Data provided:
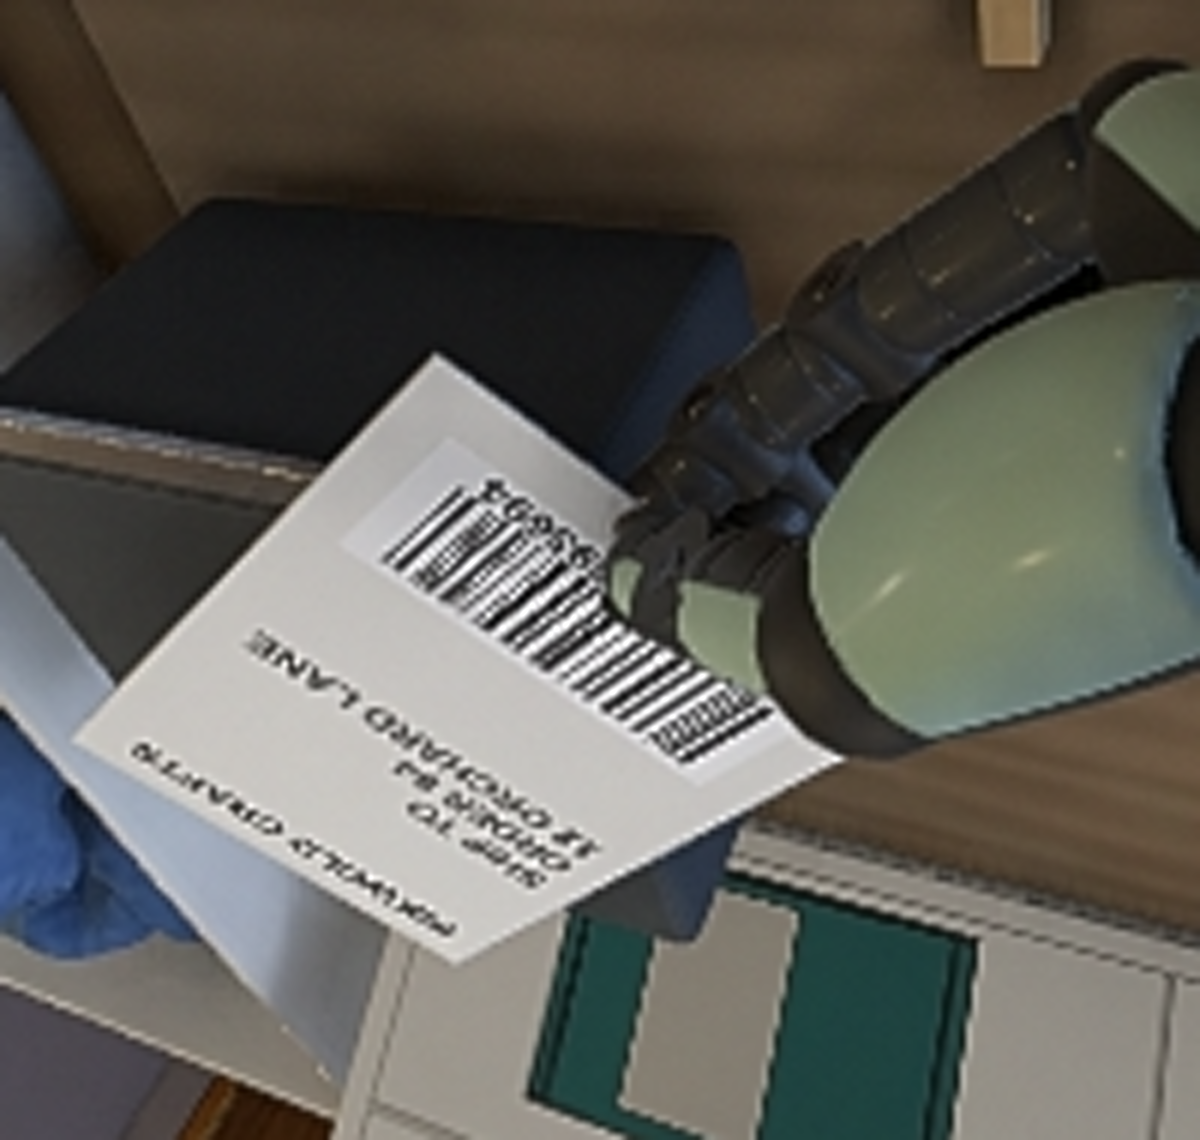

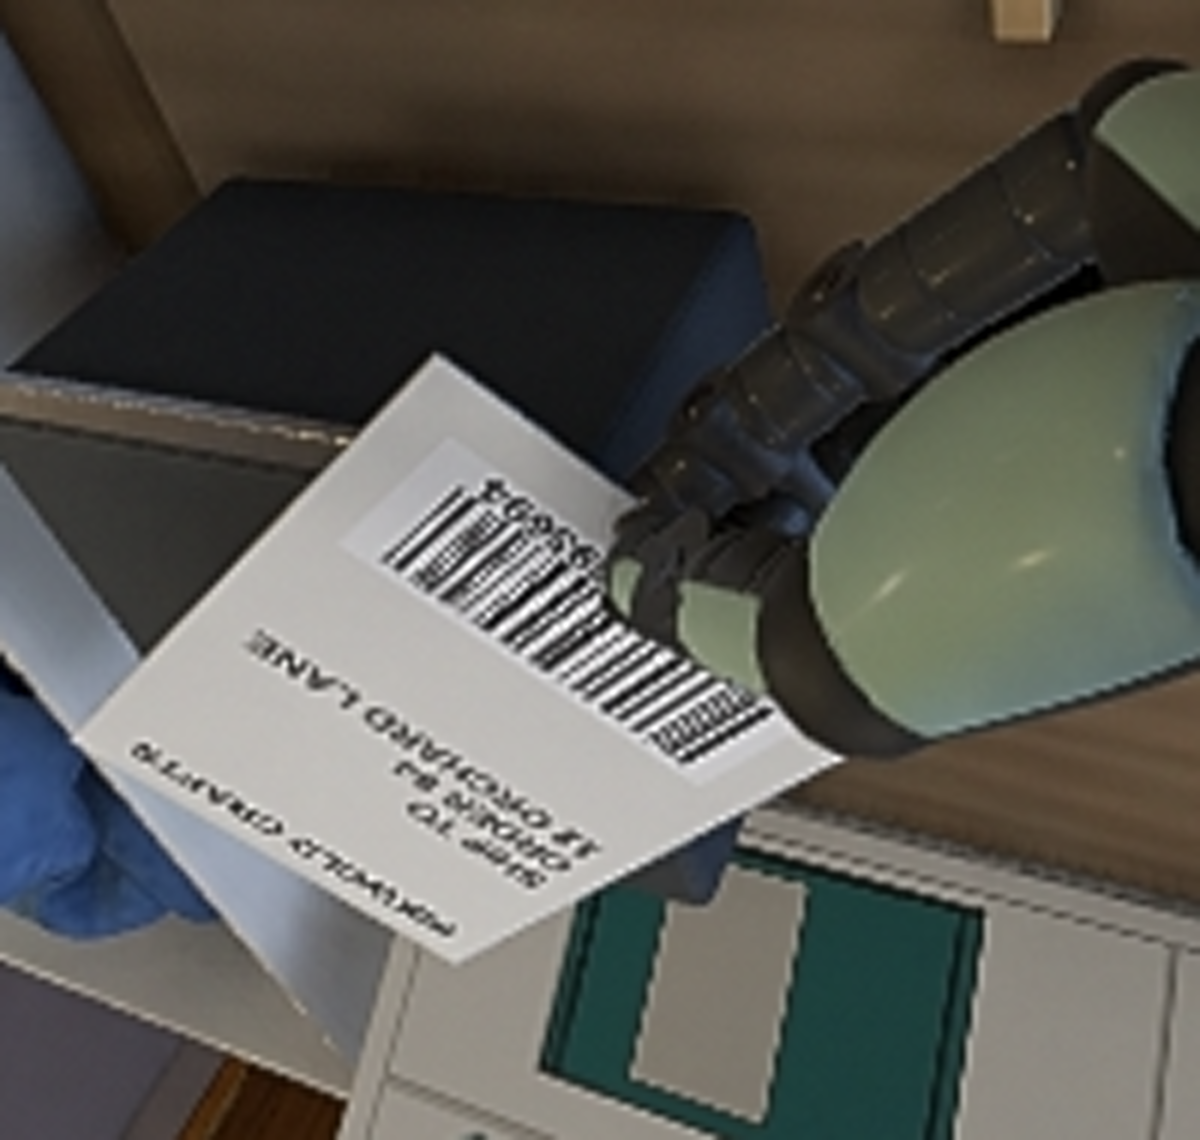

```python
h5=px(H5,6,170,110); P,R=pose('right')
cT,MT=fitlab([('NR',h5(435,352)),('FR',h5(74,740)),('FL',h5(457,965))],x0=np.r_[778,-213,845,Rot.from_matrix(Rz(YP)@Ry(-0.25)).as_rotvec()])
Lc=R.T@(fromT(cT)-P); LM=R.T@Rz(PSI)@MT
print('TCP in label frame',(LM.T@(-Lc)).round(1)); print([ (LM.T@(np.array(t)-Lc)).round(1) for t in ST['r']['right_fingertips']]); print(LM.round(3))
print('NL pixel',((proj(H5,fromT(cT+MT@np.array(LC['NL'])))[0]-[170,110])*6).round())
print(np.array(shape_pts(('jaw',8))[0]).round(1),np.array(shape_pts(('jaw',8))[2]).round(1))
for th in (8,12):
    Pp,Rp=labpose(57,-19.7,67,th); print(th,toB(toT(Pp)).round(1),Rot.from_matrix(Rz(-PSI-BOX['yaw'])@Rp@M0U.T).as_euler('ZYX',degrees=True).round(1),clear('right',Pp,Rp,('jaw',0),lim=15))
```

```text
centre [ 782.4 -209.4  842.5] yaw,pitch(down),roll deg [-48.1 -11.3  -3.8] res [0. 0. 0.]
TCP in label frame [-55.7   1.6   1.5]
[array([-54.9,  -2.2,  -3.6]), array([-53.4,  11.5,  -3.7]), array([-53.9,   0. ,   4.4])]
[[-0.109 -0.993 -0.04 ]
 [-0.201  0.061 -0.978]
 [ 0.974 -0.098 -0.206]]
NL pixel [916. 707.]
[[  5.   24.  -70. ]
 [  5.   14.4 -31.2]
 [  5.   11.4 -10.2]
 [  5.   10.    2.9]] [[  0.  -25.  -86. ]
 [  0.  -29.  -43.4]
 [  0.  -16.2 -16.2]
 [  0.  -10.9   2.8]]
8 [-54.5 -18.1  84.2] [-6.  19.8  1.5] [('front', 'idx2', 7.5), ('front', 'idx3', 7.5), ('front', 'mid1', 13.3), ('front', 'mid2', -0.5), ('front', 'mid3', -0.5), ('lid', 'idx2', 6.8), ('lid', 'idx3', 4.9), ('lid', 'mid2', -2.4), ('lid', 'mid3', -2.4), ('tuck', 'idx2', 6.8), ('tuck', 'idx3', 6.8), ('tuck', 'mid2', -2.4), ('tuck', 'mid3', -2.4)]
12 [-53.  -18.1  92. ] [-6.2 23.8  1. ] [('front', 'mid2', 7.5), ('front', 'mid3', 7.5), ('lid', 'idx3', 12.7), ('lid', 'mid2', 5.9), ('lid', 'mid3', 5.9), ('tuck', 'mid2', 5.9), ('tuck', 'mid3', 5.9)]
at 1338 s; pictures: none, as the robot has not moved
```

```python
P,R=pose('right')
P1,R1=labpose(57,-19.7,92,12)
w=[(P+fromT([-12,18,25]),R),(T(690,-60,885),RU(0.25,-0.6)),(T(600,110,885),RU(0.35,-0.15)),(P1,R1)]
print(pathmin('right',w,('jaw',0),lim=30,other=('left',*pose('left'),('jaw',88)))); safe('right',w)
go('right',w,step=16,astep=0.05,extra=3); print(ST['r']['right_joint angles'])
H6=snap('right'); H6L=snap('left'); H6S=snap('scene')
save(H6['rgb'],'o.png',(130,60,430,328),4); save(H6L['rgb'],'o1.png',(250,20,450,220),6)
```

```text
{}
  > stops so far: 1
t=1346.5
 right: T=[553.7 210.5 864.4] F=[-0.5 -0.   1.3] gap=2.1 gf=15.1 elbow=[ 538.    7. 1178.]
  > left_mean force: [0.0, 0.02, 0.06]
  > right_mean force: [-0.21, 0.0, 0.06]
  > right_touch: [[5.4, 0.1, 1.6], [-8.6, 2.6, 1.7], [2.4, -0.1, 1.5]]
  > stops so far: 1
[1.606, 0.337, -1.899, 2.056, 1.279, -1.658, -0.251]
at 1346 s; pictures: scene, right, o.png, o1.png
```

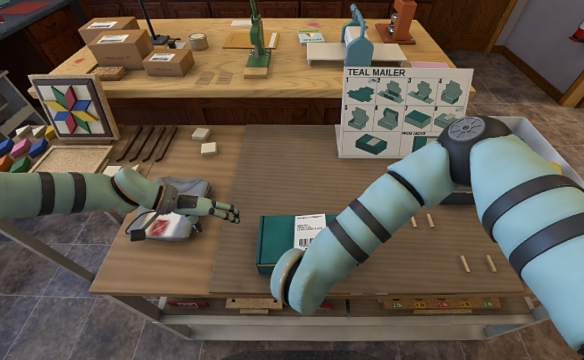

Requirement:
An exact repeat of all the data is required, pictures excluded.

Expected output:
```python
h5=px(H5,6,170,110); P,R=pose('right')
cT,MT=fitlab([('NR',h5(435,352)),('FR',h5(74,740)),('FL',h5(457,965))],x0=np.r_[778,-213,845,Rot.from_matrix(Rz(YP)@Ry(-0.25)).as_rotvec()])
Lc=R.T@(fromT(cT)-P); LM=R.T@Rz(PSI)@MT
print('TCP in label frame',(LM.T@(-Lc)).round(1)); print([ (LM.T@(np.array(t)-Lc)).round(1) for t in ST['r']['right_fingertips']]); print(LM.round(3))
print('NL pixel',((proj(H5,fromT(cT+MT@np.array(LC['NL'])))[0]-[170,110])*6).round())
print(np.array(shape_pts(('jaw',8))[0]).round(1),np.array(shape_pts(('jaw',8))[2]).round(1))
for th in (8,12):
    Pp,Rp=labpose(57,-19.7,67,th); print(th,toB(toT(Pp)).round(1),Rot.from_matrix(Rz(-PSI-BOX['yaw'])@Rp@M0U.T).as_euler('ZYX',degrees=True).round(1),clear('right',Pp,Rp,('jaw',0),lim=15))
```

```text
centre [ 782.4 -209.4  842.5] yaw,pitch(down),roll deg [-48.1 -11.3  -3.8] res [0. 0. 0.]
TCP in label frame [-55.7   1.6   1.5]
[array([-54.9,  -2.2,  -3.6]), array([-53.4,  11.5,  -3.7]), array([-53.9,   0. ,   4.4])]
[[-0.109 -0.993 -0.04 ]
 [-0.201  0.061 -0.978]
 [ 0.974 -0.098 -0.206]]
NL pixel [916. 707.]
[[  5.   24.  -70. ]
 [  5.   14.4 -31.2]
 [  5.   11.4 -10.2]
 [  5.   10.    2.9]] [[  0.  -25.  -86. ]
 [  0.  -29.  -43.4]
 [  0.  -16.2 -16.2]
 [  0.  -10.9   2.8]]
8 [-54.5 -18.1  84.2] [-6.  19.8  1.5] [('front', 'idx2', 7.5), ('front', 'idx3', 7.5), ('front', 'mid1', 13.3), ('front', 'mid2', -0.5), ('front', 'mid3', -0.5), ('lid', 'idx2', 6.8), ('lid', 'idx3', 4.9), ('lid', 'mid2', -2.4), ('lid', 'mid3', -2.4), ('tuck', 'idx2', 6.8), ('tuck', 'idx3', 6.8), ('tuck', 'mid2', -2.4), ('tuck', 'mid3', -2.4)]
12 [-53.  -18.1  92. ] [-6.2 23.8  1. ] [('front', 'mid2', 7.5), ('front', 'mid3', 7.5), ('lid', 'idx3', 12.7), ('lid', 'mid2', 5.9), ('lid', 'mid3', 5.9), ('tuck', 'mid2', 5.9), ('tuck', 'mid3', 5.9)]
at 1338 s; pictures: none, as the robot has not moved
```

```python
P,R=pose('right')
P1,R1=labpose(57,-19.7,92,12)
w=[(P+fromT([-12,18,25]),R),(T(690,-60,885),RU(0.25,-0.6)),(T(600,110,885),RU(0.35,-0.15)),(P1,R1)]
print(pathmin('right',w,('jaw',0),lim=30,other=('left',*pose('left'),('jaw',88)))); safe('right',w)
go('right',w,step=16,astep=0.05,extra=3); print(ST['r']['right_joint angles'])
H6=snap('right'); H6L=snap('left'); H6S=snap('scene')
save(H6['rgb'],'o.png',(130,60,430,328),4); save(H6L['rgb'],'o1.png',(250,20,450,220),6)
```

```text
{}
  > stops so far: 1
t=1346.5
 right: T=[553.7 210.5 864.4] F=[-0.5 -0.   1.3] gap=2.1 gf=15.1 elbow=[ 538.    7. 1178.]
  > left_mean force: [0.0, 0.02, 0.06]
  > right_mean force: [-0.21, 0.0, 0.06]
  > right_touch: [[5.4, 0.1, 1.6], [-8.6, 2.6, 1.7], [2.4, -0.1, 1.5]]
  > stops so far: 1
[1.606, 0.337, -1.899, 2.056, 1.279, -1.658, -0.251]
at 1346 s; pictures: scene, right, o.png, o1.png
```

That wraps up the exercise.